Para a psiquiatra, a idade representa também um constructo da sabedoria, do processo de aprendizado, de uma história que vai além da pele e das marcas temporais, e mesmo do próprio organismo biológico do indivíduo. Então, talvez o que hoje se experimenta quanto ao descarte do que não representa vitalidade, que apenas a juventude é uma fonte de força e de capacidade, pode ser um sinal de desrespeito ou de desligamento dos valores.

ETERNA JUVENTUDE

Muitas pessoas, segundo a especialista, têm a fantasia quanto à eterna juventude no significado estético. Um corpo de 20 anos não é igual ao corpo dos 40, que não é igual ao corpo dos 80 anos e mesmo dos longevos que chegam aos 100 anos. "Porém, a questão da eterna juventude pode sim existir no lugar de encantamento, de uma possibilidade de a pessoa se permitir a ver o avançar da vida não somente como uma caminhada para a morte ou como o encurtamento do período de vida e de possibilidades, mas sim um acúmulo de experiências, aprendizados e trocas", diz Maria Francisca.




 
Para a profissional, a questão do isolamento social dos idosos como grupo de risco, dentro do cenário da pandemia, pode ser vista de duas formas. Primeiro, aquelas famílias que renegaram seus idosos a um isolamento, sem investir neles, que não tiveram uma atitude de cuidado, respeito, proteção e amor. 
 
Por outro lado, aqueles que valorizaram o envelhecer, e tiveram de seus descendentes ou amigos e pessoas próximas, o cuidado, que puderam experimentar o carinho, o acolhimento e o retorno do que fizeram em suas vidas. "São pontos muito importantes para que possamos refletir sobre como cuidamos de quem amamos, dos nossos mais experientes, mais velhos, e como esses nos transmitem o respeito, o amor e a generosidade."


VALORES SIMBÓLICOS

No percurso da pandemia, a psiquiatra constata processos familiares diferentes que traduzem a cadeia de valores simbólicos de cada família. Pelo espectro negativo, por exemplo, famílias que não se importaram se o idoso estava sendo exposto ou oferecido ao sacrifício da indiferença, como se sua vida não tivesse valor ou mesmo que a ordem natural da vida seja que os idosos partam antes por serem mais frágeis e mais vulneráveis. "Quantas vezes já ouvimos que 'estava velho mesmo e precisava morrer'?"
 
Para Maria Francisca, é necessário acabar com a falácia de que os idosos são frágeis, pessoas que precisam ser cuidadas de uma forma que não respeita a sua própria autonomia.
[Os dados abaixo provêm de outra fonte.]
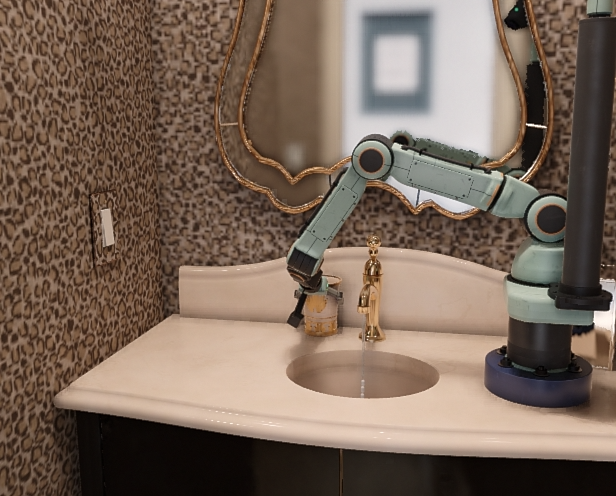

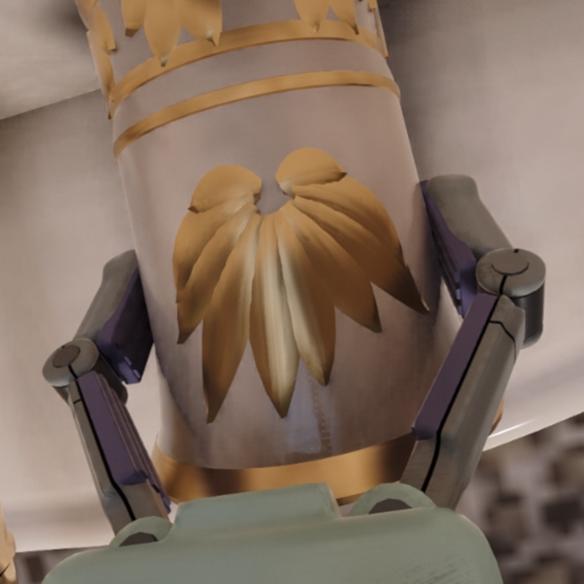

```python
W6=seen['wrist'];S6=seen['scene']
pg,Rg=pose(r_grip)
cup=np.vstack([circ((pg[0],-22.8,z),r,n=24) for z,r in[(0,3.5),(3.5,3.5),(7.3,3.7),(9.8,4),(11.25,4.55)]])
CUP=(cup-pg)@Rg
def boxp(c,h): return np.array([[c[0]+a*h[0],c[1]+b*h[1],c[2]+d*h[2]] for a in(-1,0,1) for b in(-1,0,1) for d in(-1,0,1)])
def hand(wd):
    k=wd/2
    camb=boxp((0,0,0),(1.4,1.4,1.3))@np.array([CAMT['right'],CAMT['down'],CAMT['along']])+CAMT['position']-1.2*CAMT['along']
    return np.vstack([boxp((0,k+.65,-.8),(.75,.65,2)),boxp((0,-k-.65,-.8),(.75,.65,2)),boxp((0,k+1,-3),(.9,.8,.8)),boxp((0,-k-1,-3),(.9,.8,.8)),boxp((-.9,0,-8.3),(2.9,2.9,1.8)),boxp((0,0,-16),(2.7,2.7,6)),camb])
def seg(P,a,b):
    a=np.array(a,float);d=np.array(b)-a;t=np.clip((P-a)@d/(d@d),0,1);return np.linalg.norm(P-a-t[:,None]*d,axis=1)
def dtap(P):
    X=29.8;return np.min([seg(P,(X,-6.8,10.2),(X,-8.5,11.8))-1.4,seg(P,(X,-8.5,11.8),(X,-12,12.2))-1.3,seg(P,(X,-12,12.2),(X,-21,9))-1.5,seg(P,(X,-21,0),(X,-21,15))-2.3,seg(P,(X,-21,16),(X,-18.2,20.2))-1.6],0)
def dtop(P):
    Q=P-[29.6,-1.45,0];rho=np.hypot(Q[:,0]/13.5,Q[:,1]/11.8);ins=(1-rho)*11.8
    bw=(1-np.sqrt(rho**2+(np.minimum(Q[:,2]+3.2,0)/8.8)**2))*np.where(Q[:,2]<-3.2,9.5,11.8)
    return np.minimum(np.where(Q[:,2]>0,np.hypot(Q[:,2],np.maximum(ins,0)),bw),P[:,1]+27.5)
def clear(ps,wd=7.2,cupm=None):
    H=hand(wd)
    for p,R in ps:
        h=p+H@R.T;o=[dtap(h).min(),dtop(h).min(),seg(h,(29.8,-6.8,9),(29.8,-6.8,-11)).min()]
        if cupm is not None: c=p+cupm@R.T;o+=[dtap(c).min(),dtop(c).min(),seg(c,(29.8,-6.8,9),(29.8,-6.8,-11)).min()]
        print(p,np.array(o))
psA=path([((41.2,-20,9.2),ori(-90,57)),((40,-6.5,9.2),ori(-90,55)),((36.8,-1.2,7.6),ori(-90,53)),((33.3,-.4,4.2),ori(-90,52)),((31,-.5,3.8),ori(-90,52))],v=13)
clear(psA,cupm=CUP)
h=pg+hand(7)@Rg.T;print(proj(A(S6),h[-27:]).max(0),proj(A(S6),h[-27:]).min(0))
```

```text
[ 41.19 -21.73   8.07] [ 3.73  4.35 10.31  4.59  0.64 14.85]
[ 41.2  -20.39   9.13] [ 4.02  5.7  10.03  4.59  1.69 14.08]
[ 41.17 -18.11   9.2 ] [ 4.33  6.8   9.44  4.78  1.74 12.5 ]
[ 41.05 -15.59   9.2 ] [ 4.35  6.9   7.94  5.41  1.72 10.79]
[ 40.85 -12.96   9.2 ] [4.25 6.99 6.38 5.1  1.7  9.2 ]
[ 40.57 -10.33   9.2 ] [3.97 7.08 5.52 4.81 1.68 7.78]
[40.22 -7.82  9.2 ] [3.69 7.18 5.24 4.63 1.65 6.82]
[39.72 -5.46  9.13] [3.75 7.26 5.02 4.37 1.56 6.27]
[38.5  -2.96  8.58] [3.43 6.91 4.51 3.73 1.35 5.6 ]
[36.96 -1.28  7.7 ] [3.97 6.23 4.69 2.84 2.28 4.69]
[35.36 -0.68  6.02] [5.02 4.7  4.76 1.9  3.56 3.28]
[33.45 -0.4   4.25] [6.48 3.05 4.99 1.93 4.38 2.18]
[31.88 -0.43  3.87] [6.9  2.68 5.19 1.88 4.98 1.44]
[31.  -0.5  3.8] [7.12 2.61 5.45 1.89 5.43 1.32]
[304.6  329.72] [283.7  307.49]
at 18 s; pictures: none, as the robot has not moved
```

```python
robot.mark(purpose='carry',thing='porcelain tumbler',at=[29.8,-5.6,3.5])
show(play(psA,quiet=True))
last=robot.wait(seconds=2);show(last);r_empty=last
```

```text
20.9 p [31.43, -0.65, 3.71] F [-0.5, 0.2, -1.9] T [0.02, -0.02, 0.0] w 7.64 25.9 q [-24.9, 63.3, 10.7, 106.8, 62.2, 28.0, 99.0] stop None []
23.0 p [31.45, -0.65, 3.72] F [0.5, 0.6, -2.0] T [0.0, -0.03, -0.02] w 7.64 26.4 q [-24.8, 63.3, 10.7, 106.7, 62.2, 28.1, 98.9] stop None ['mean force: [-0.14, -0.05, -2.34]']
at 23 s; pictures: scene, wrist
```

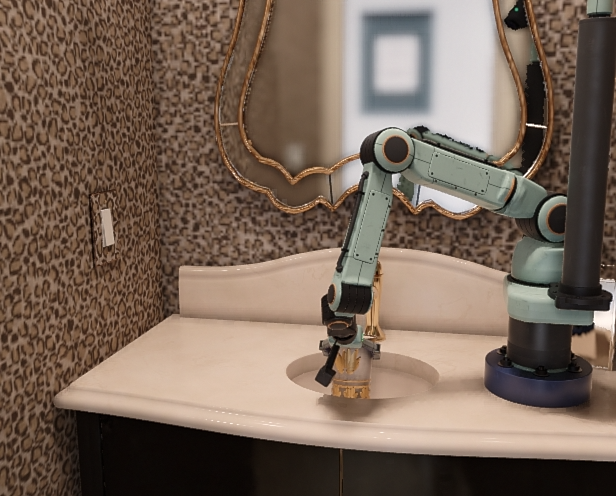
É preciso, sim, ela diz, instigar e ver se aquela pessoa precisa ser amparada e cuidada, dentro dos cuidados que se fazem mais necessários, com a própria saúde física, e principalmente com a saúde emocional.




 
"Precisamos respeitar os idosos, os mais experientes, de uma forma que não os transformem em crianças, pois eles não são." Do ponto de vista de Maria Francisca, a velhofobia existe no cenário de uma sociedade que perde a sua própria raiz. "Quando passamos a renegar os nossos idosos, os nossos guardiões de experiências, é porque estamos fracassando enquanto sociedade e pessoas humanas. Pois, se olhamos os nossos mais velhos com desdém ou, até mesmo, como descarte, é porque não aprendemos com a vida", analisa.
 
Para a profissional, abrir mão dos mais velhos demonstra a necessidade de repensar a própria jornada, o próprio valor do que é a família e do que é ser humano. "Se você tem velhofobia, você tem fobia de vida, de história, de motivos, de amor. É uma fobia que pode denunciar um traço dessa sociedade que renega raízes, tradições, que não pratica o respeito e o amor", diz.

TRISTEZA

Foram dois anos totalmente restrita dentro de casa. A pedagoga Nati Assis Martins diz que um sentimento importante nesse período foi a tristeza (foto: Jair Amaral/em/d.a press)
  

A pedagoga Nati Assis Martins, de 69 anos, tem dois filhos e dois netos. Vive com o filho caçula e conta sobre as dificuldades que vivenciou do início da pandemia para cá, da preocupação com o isolamento. Foram dois anos totalmente restrita dentro de casa. Diz que um sentimento importante nesse período foi a tristeza. A tristeza em ficar todo esse tempo sem contato próximo com os netos, a tristeza de não poder abraçar as pessoas queridas, de não poder ir à escola, onde dá aulas para a educação infantil, para crianças de 4 anos.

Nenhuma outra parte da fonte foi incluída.